Onder Dibbits kreeg het museum ook veel kunst cadeau, gemiddeld 60 objectschenkingen per jaar. Soms betrof dat één werk, soms een collectie. Zo kreeg het museum vorig jaar 1.100 oude Japanse prenten cadeau. Vanwege de fiscale voordelen voor de schenkers zijn al deze gedoneerde werken getaxeerd. De totale geschatte waarde van de 19.691 geschonken werken bedraagt bijna 18 miljoen euro.
Daarnaast heeft de staat de afgelopen jaren werken in het Rijksmuseum geplaatst die aan de staat zijn overgedragen ter voldoening van erfbelasting. De geschatte waarde van die kunstwerken: ruim 14 miljoen.
Alles bij elkaar opgeteld bedroegen de indirecte inkomsten de afgelopen 7,5 jaar 649 miljoen euro (ter vergelijking in 2022 waren de totale lasten van het museum 96,5 miljoen euro).
Sinds 2016 ontving het Rijksmuseum 649 miljoen euro
Het bedrag van totale indirecte inkomsten had nog hoger kunnen uitvallen als het museum niet af en toe ‘nee’ zou zeggen tegen een sponsoraanbod.Voor samenwerkingen met bedrijven hanteert het museum een due diligence-procedure.
Sponsors moeten wel bij het museum passen, zegt Dibbits. „We kijken goed naar de beweegredenen. Willen bedrijven het museum steunen omdat ze onze missie delen, of omdat ze op zoek zijn naar nieuwe klanten?” Net als bij particulieren is het uitgangspunt bij bedrijven een langdurige relatie, zegt hij.
Jan de Bont
Hoe vruchtbaar een hechte relatie met een donateur kan zijn blijkt uit het verhaal van Jan de Bont (80), de oud-cameraman en filmregisseur bekend van klassiekers als Turks fruit, Die Hard en Speed. De Bont schonk het museum vijf jaar geleden een grote verzameling foto’s van Ed van der Elsken, de befaamde straatfotograaf.
De Bont, die in 1976 uit Amsterdam vertrok en in Los Angeles woont, vertelt dat het Rijksmuseum in de jaren zestig en zeventig zijn favoriete museum was. „Ik kwam er zo vaak dat de portiers me kenden en binnenlieten.”
Lovend spreekt hij over zijn band met de fotografieconservatoren en de directie van het museum. Met Dibbits raakte hij in gesprek over de juiste manier van conserveren van fotografie. „Dat is net zo belangrijk als bij oude schilderijen.” Maar het museum had voor het conserveren slechts één medewerker, een tweede kon het zich niet permitteren.

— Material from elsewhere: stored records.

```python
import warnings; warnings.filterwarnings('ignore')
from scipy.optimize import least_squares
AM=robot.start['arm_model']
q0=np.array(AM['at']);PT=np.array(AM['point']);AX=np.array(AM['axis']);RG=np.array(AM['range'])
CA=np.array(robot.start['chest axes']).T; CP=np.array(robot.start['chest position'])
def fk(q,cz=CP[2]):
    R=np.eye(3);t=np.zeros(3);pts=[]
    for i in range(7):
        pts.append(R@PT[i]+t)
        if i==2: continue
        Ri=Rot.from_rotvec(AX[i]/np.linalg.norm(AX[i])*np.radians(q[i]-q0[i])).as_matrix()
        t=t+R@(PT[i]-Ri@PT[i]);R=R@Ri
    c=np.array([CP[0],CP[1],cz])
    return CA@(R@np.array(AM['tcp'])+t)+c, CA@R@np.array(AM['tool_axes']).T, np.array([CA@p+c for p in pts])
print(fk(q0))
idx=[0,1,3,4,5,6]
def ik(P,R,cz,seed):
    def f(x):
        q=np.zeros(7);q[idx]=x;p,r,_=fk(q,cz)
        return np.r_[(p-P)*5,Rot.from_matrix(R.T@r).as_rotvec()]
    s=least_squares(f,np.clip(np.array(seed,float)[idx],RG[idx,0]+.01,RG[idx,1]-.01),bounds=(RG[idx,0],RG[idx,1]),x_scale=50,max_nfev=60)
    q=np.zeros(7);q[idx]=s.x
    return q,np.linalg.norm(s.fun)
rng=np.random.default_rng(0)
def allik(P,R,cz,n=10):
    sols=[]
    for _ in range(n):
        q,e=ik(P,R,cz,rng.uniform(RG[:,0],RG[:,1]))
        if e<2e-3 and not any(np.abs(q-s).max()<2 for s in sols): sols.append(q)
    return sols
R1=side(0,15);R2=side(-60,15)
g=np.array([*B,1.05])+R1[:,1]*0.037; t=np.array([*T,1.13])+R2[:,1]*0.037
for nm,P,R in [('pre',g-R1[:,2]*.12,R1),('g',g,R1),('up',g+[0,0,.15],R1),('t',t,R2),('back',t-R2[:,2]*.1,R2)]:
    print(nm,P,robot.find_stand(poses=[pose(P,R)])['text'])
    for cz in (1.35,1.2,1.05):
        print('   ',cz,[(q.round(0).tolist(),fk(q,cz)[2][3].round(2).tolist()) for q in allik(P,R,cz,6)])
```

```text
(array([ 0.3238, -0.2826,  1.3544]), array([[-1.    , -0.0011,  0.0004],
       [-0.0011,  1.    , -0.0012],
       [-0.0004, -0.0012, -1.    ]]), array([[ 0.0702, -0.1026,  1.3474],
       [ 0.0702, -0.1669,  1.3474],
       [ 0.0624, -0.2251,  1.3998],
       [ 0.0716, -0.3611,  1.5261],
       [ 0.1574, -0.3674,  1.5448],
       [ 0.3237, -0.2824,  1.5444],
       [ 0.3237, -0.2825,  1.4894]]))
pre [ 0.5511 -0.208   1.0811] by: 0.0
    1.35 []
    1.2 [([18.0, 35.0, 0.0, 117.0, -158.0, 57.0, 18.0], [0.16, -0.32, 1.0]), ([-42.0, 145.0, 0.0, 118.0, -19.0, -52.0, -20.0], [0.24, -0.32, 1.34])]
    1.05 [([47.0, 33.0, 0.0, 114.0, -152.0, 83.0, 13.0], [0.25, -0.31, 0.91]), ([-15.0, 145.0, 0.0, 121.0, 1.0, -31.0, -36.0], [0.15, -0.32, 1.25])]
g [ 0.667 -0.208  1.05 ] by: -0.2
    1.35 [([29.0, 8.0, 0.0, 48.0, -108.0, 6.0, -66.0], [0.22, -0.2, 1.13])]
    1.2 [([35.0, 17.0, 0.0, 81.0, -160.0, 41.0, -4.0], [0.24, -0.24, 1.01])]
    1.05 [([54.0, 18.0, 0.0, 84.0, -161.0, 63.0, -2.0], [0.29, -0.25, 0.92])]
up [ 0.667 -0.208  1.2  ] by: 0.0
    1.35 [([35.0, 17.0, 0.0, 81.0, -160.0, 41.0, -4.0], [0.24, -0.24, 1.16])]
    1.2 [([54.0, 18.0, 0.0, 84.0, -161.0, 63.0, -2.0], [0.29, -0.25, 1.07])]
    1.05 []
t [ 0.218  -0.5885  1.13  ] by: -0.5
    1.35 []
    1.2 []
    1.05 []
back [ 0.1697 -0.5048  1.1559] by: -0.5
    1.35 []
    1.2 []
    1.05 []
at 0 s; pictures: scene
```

De Bont: „Toen zei Dibbits tegen me: ‘Ik denk dat jij dat wel kunt’.” Op kosten van De Bont kon het museum daarna voor vijf jaar een medewerker inhuren voor het beheer van oude foto-prints en –negatieven.

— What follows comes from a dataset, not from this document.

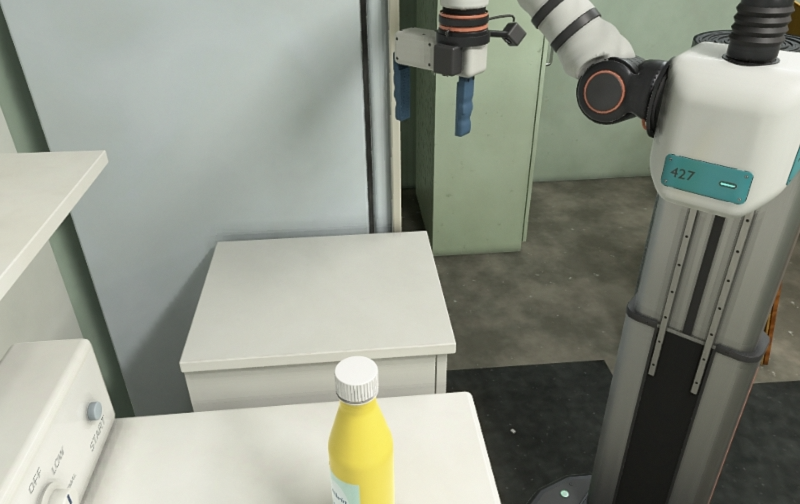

Dat hij iets terug kan geven aan zijn vaderland, aan het museum waar hij verliefd raakte op kunst, noemt De Bont, die na vijftig jaar in de VS alleen nog Engels spreekt, „super satisfying”. Iets teruggeven aan je vaderland is geweldig, maakt hem trots, zegt hij. „En daarvoor hoef je niet, zoals ik, in het buitenland te wonen. Je kunt ook schenken als je hier woont.”